Вроде всё ясно - экзотический царь, измывающийся над недалёким, но преданным подданым, его жестокая шутка, от которой сошёл с ума и погиб виновный лишь в честолюбии и желании отличиться, притча об опасностях близости к владыкам, а в завершение - лирический переход к Любви.
Но всё ли так просто?

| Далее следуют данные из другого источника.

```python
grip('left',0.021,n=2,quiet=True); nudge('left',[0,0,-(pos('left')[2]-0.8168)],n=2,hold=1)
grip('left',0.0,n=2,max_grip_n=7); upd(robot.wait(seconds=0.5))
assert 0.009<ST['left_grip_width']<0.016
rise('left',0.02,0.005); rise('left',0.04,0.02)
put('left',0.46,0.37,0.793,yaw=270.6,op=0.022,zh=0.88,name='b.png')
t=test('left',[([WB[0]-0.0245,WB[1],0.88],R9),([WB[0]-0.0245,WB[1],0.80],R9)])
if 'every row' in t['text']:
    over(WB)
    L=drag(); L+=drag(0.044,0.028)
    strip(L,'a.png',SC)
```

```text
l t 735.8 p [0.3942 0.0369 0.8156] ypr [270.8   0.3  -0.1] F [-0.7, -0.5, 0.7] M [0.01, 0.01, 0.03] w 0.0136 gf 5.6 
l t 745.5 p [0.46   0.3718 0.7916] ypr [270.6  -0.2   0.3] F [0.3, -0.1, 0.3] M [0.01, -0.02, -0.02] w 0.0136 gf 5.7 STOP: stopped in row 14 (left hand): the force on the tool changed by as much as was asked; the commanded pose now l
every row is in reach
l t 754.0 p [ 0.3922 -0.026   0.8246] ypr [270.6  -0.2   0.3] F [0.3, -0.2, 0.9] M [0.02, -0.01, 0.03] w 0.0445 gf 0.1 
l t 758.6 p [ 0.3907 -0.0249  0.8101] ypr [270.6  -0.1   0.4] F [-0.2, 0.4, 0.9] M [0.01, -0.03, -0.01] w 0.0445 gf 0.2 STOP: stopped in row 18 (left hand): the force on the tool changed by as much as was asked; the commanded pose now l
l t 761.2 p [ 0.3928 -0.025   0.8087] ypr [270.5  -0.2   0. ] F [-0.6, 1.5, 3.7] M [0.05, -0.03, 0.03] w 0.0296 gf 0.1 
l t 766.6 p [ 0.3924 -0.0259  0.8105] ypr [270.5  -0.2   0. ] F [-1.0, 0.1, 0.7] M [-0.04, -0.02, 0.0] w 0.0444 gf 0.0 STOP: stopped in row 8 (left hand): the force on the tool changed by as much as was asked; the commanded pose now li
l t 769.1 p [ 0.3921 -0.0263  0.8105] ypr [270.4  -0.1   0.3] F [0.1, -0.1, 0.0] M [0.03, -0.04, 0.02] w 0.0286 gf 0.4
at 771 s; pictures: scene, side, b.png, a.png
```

Царь - не условный "повелитель". Вполне конкретный
His Royal Highness Abdur Rahman, Amir of Afghanistan, G.C.S.I., and
trusted ally of Her Imperial Majesty the Queen of England and Empress of
India, is a gentleman for whom all right-thinking people should have a
profound regard
И "Красный вождь" - не фантастический персонаж, а главком армии эмира Gholam Hyder, the Commander-in-chief of the Afghan army
И обстановка вполне реальная.
А что нереально совершенно - автор стихотворения, англичанин вне всякого сомнения, вдруг приходит в грязный караван-сарай, беседует с туземцем, да не с начальником каравана, богатым купцом или муллой, а с погонщиком мулов. У него, англичанина, борода (не привязная ли?), об которую он вытирает бараний жир. Подвиг этнографа, фанатика науки, или...
Погонщика зовут Махбуб-Али, и это имя нам известно из другой книги Киплинга, из романа "Ким". Но там он - не бедный погонщик, он сам снаряжает караваны. Как он так возвысился всего за два десятилетия? Везение? Или щедрая оплата за службу? В "Киме" он не только купец, он английский агент, работающий по Афганистану, глава разведсети (и, похоже, по "великим северным пустыням" тоже; с ними, со степями Казахстана и Сибири, видимо, он знаком не понаслышке). Авантюрист, он служит не за деньги, но отнюдь не отказывается от платы, а она щедрая. Кажется, начало его карьеры описано как раз в этом стихотворении, он агент-связник, прибывший с докладом о (неудачной) операции. А англичанин - его куратор, переодетый для конспирации.
Афганистан сам по себе не представляет ценности. Но он - буфер. Преграждающий англичанам путь в русскую Среднюю Азию, а русским в Индию. Англичане уже пробовали занять его силой, получив стратегическое преимущество. Но три войны (к описанному моменту лишь две) к успеху не привели. В однодневном сражении британцы потеряли убитыми втрое больше, чем Советская Армия за десятилетие неудачной кампании... Прямое действие оказывается неэффективным.
Ну что ж. "Стратегия непрямых действий" это английское изобретение. Эмир пусть сам сразится с русскими. И тогда англичане придут и займут стратегические плоскогорья не как враги, а как друзья и старшие союзники. Но эмир вовсе не склонен умирать ради англичан. И тут появляется Вали Дад, платный ли агент, или его разыграли втёмную, но он прибывает с докладом о (мнимой) русской интервенции. Момент доклада выбран тщательно - Дурбар, парадный приём. Эмир обязан принять меры, либо в союзе с англичанами обороняться от русских, либо готовиться сдаваться русским (а на этот случай, несомненно, у англичан запасён честолюбивый претендент, готовый сыграть на падении авторитета эмира, "не защищающего страну"). Игнорировать, скрыть невозможно - на Дурбаре высшие сановники, муллы, послы держав. И эмир сводит дело к шутке, острой, как штыки его гвардии - вестнику предоставлена высокая честь: первым доложить о появлении врага. Если он прав в том, что враг уже идёт, то ждать ему недолго, полчаса, не более. А внизу почётная стража, со штыками, примкнутыми к винтовкам. Вместо получаса - семь дней на ветках дерева, вместо обещанной чести - безумие и смерть. Но эмир вправе был видеть в нём платного агента, и даже если его, Вали Дада, использовали без его ведома - его смерть сберегла сотни жизней подданых эмира.
Английская операция сорвана. Но исполнители её не смирились.
"Когда ночь идет, все серо вокруг.
Но мы ждем, чтобы сумрак ночи исчез
В утреннем зареве алых небес."
Поэтический народ - так элегантно противопоставить серые русские шинели и красный британский мундир, так тонко заявить о своей уверенности в окончательном успехе. С Войной не вышло -
"Мое сердце, давай говорить о Любви!", хотя неясно, будут ли действовать на эмира через его жён, или через детей, от них рождённых. Ясно лишь изменение методов.